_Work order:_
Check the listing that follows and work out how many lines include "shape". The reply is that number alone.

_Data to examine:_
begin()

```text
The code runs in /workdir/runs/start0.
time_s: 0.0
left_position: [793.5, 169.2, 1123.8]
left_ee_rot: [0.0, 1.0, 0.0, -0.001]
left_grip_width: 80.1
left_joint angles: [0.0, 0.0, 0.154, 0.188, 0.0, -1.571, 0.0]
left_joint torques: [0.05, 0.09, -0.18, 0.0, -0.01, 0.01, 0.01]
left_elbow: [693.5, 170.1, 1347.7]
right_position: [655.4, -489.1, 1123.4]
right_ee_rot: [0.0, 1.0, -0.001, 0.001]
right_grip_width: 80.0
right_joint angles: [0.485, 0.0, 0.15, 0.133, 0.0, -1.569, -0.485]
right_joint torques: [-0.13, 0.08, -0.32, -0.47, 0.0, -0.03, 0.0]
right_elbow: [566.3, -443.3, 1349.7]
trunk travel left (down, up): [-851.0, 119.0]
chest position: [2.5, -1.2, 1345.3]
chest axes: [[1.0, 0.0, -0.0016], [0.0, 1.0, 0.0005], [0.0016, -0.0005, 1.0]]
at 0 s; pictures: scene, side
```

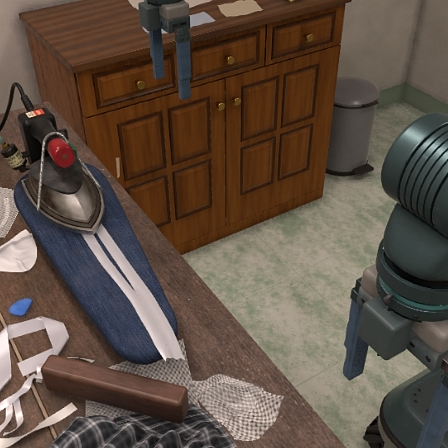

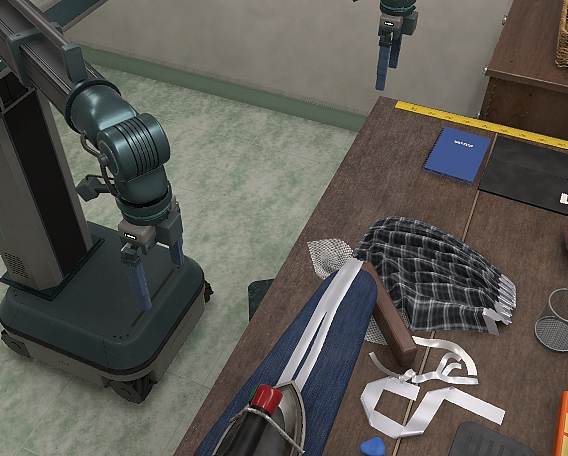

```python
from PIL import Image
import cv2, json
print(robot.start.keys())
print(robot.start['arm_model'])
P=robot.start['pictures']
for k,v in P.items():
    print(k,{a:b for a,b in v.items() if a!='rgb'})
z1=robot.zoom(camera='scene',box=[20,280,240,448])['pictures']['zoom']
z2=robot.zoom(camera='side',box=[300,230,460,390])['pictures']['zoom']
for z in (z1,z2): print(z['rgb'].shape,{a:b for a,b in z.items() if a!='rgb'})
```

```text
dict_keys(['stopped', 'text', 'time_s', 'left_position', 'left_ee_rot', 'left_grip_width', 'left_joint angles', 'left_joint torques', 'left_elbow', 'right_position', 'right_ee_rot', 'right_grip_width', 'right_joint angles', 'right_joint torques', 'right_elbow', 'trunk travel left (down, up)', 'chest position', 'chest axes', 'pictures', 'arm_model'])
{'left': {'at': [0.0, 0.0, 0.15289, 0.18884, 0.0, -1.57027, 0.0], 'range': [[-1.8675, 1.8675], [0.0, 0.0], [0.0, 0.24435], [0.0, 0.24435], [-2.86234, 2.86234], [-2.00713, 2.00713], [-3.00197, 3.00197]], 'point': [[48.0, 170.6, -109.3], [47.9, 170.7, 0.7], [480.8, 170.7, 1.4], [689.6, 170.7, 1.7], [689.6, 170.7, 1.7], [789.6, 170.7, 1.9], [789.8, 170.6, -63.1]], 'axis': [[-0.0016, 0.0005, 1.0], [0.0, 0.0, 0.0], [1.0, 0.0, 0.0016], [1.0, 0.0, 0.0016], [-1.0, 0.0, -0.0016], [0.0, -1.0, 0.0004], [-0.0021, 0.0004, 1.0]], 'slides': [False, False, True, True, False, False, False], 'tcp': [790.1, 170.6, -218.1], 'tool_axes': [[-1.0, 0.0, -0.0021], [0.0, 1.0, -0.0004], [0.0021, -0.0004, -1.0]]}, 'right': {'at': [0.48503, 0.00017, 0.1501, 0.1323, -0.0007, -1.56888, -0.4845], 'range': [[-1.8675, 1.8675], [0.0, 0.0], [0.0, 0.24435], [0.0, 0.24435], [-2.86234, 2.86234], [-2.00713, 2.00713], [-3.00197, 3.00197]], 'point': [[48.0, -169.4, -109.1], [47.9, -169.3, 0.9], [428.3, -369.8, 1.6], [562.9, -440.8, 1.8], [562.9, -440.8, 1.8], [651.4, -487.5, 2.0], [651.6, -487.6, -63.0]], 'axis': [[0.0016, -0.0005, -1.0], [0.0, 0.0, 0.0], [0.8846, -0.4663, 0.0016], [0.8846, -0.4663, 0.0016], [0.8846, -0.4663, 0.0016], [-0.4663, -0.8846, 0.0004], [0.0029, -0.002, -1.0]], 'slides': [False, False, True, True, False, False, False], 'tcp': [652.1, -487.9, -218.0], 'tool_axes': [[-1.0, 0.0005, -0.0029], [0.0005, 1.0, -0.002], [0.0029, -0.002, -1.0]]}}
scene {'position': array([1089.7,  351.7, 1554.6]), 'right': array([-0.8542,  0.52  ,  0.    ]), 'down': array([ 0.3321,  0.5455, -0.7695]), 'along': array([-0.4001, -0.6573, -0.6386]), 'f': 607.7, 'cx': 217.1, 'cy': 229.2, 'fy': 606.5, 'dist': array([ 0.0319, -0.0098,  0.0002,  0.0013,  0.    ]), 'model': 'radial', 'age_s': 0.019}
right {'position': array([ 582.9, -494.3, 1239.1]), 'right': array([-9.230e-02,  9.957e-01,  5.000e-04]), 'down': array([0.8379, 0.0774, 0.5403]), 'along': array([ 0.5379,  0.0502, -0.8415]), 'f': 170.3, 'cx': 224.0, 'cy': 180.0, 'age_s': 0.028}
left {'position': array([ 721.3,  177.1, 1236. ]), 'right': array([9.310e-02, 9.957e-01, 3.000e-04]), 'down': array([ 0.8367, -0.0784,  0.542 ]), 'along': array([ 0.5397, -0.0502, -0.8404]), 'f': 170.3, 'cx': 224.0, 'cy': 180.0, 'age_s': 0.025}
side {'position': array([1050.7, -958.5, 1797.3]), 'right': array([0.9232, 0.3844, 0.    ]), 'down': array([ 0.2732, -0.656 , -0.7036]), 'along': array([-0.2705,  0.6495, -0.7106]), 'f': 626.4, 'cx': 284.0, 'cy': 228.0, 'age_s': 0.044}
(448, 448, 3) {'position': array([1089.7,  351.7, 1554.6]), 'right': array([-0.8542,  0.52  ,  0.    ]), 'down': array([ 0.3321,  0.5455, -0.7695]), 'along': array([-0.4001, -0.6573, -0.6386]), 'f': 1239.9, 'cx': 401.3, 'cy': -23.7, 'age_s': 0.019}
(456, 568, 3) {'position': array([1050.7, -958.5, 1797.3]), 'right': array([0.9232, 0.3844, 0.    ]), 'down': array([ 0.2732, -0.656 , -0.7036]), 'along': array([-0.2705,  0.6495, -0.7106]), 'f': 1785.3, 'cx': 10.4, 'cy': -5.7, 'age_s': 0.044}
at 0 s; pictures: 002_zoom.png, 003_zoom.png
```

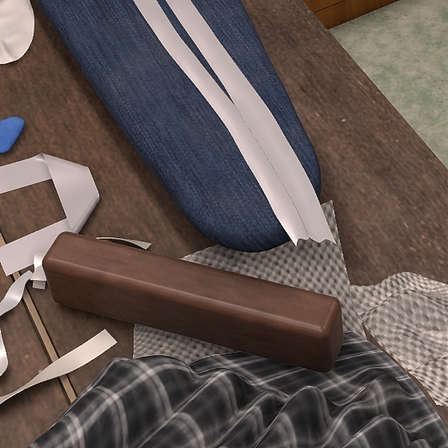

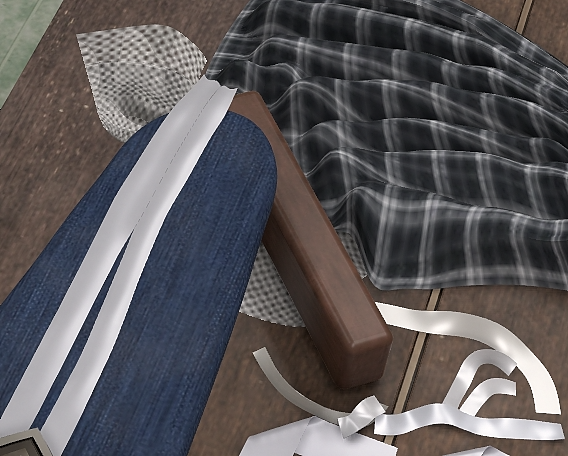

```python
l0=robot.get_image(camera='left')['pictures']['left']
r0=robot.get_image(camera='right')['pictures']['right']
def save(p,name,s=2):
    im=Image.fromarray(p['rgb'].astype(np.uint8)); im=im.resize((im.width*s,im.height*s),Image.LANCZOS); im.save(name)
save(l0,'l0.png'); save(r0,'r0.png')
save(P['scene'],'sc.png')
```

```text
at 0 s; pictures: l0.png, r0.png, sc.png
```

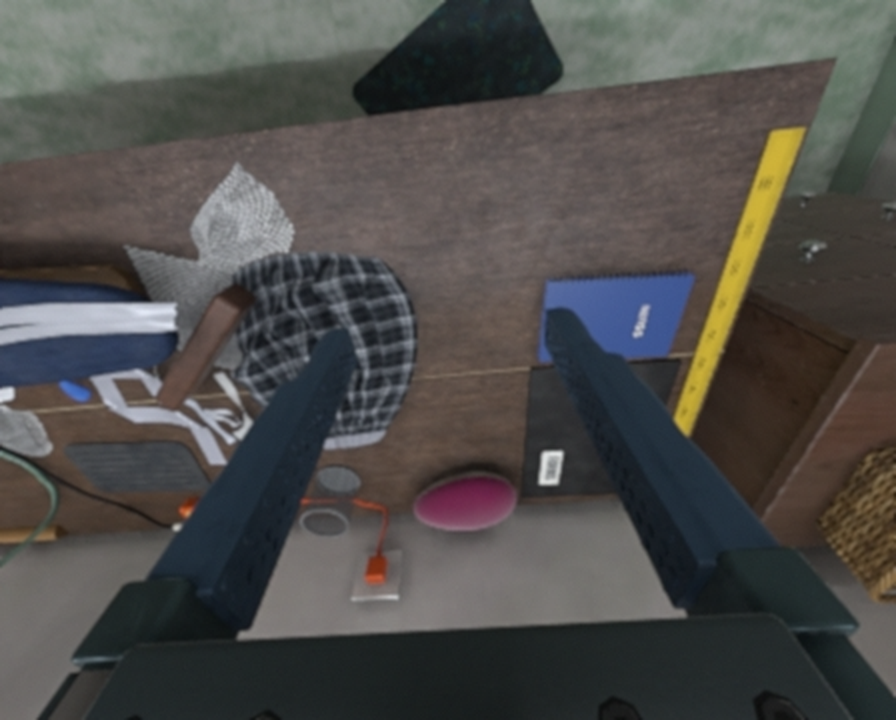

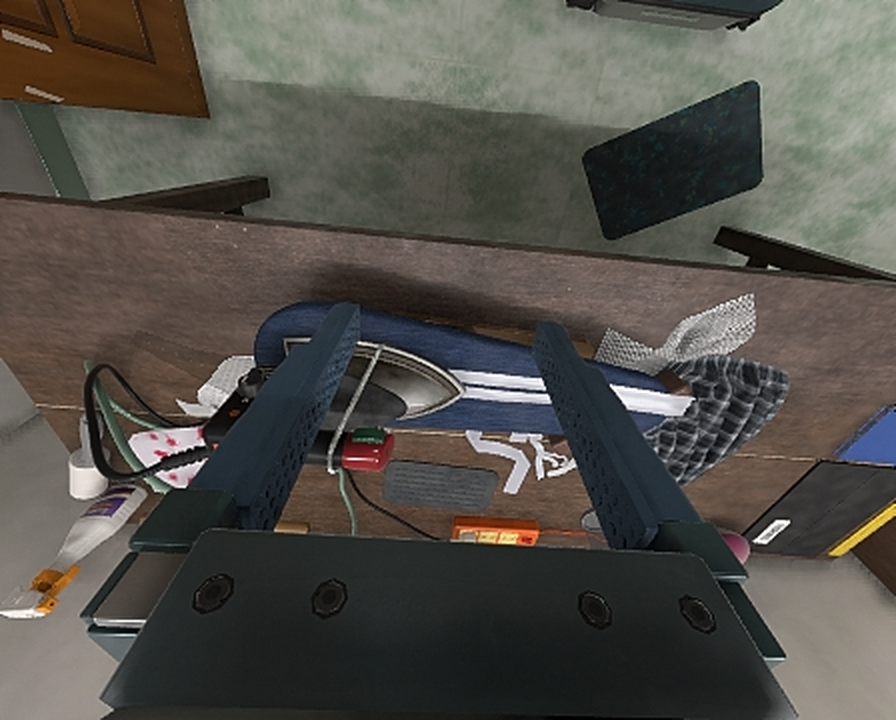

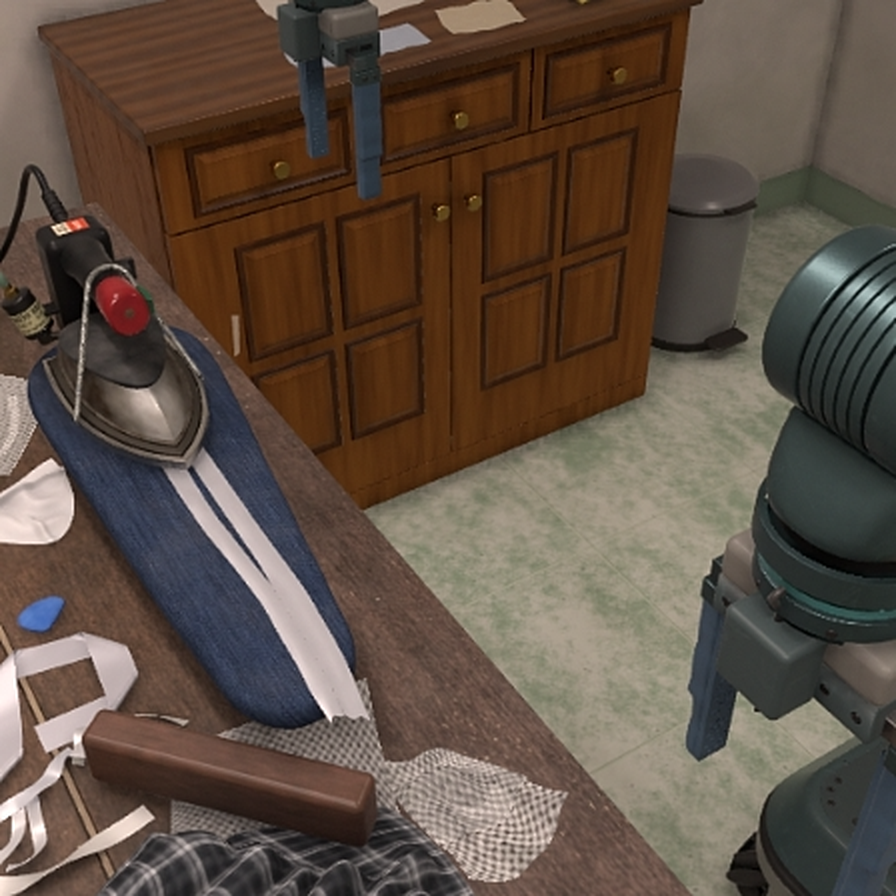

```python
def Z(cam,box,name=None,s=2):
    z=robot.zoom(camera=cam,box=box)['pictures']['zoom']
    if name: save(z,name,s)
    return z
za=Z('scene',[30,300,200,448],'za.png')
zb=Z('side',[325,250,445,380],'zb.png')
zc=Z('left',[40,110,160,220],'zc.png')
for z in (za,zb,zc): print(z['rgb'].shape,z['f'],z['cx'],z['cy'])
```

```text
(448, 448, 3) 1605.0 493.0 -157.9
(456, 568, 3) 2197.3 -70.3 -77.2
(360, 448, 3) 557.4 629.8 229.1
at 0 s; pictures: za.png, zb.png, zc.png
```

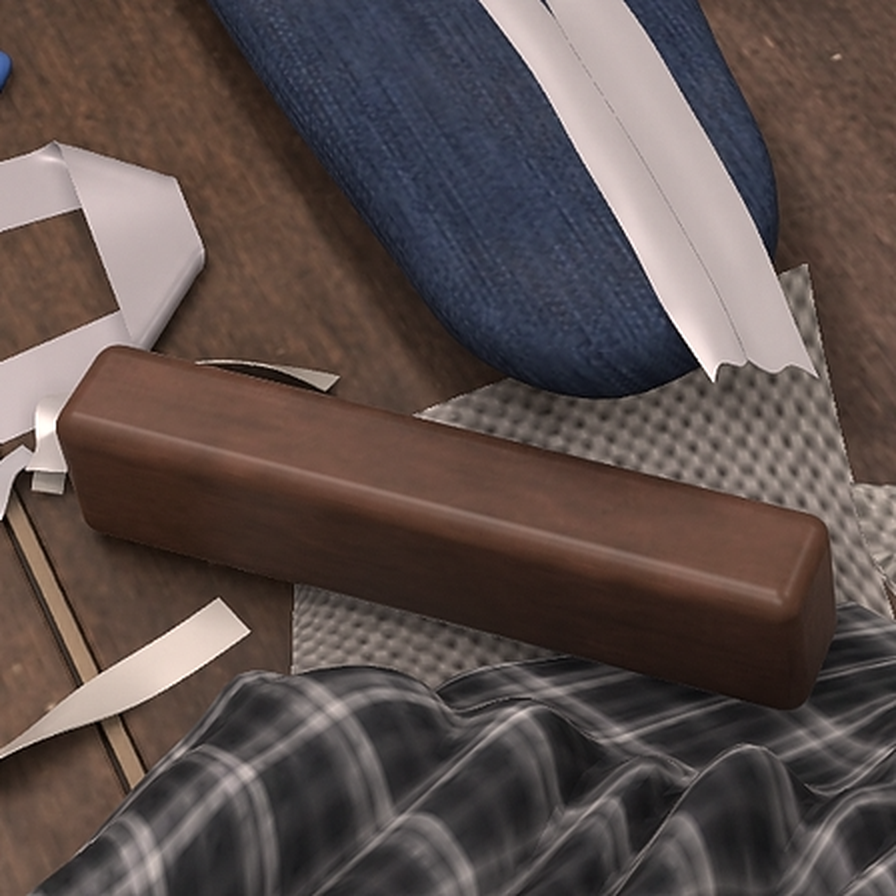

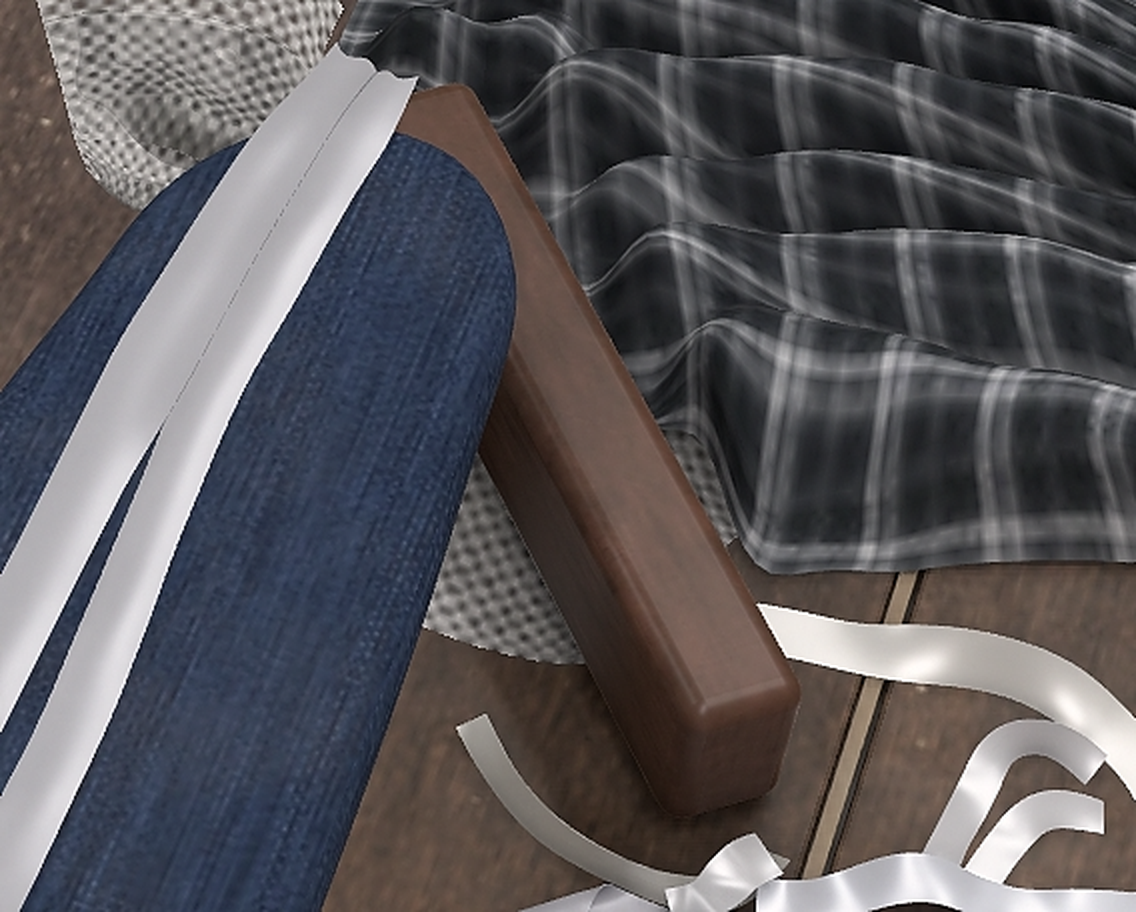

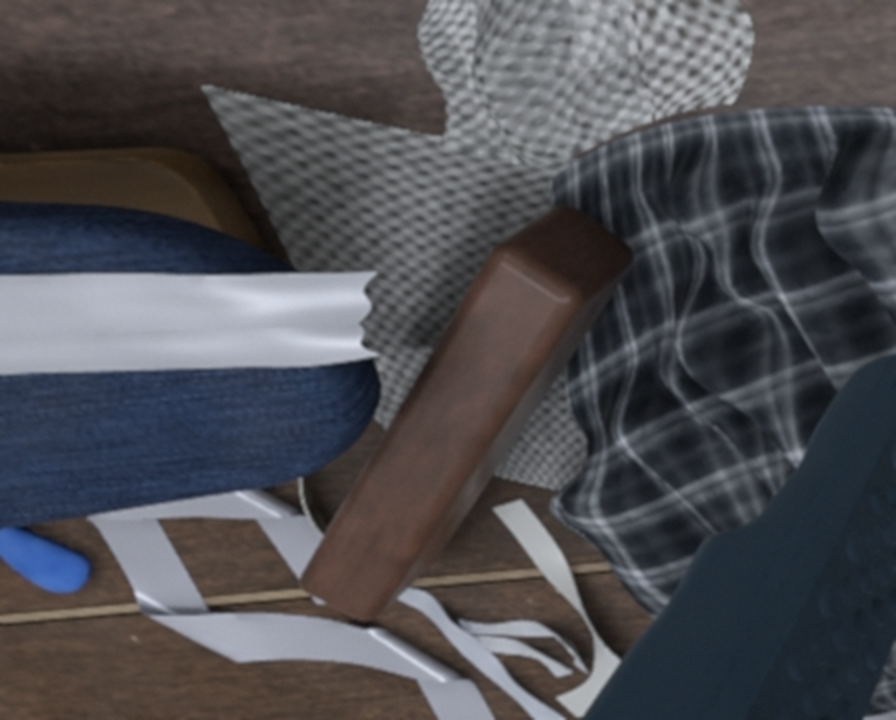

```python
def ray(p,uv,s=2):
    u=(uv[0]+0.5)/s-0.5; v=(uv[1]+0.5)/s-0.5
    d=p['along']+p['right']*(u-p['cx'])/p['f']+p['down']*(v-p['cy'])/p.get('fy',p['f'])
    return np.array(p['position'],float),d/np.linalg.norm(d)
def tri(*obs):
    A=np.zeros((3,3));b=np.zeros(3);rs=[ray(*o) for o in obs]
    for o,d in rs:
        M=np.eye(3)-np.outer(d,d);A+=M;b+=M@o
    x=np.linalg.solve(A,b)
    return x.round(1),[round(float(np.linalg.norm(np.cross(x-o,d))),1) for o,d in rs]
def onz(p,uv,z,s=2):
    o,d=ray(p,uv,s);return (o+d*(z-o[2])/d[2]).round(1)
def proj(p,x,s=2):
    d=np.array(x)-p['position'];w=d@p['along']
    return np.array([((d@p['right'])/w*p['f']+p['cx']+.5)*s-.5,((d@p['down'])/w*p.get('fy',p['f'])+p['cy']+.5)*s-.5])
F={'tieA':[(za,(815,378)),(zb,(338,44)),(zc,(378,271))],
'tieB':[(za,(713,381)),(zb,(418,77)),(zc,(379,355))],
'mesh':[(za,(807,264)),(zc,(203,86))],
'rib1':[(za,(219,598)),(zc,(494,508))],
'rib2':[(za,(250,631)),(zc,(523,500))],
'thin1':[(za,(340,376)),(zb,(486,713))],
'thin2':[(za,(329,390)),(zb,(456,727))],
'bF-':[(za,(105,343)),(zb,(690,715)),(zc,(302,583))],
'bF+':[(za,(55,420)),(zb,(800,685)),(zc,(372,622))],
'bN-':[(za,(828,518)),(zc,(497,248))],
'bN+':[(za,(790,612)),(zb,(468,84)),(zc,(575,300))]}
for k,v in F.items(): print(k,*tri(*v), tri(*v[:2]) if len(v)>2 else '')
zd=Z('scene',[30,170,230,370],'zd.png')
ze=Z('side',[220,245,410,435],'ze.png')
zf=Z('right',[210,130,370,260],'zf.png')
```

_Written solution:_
2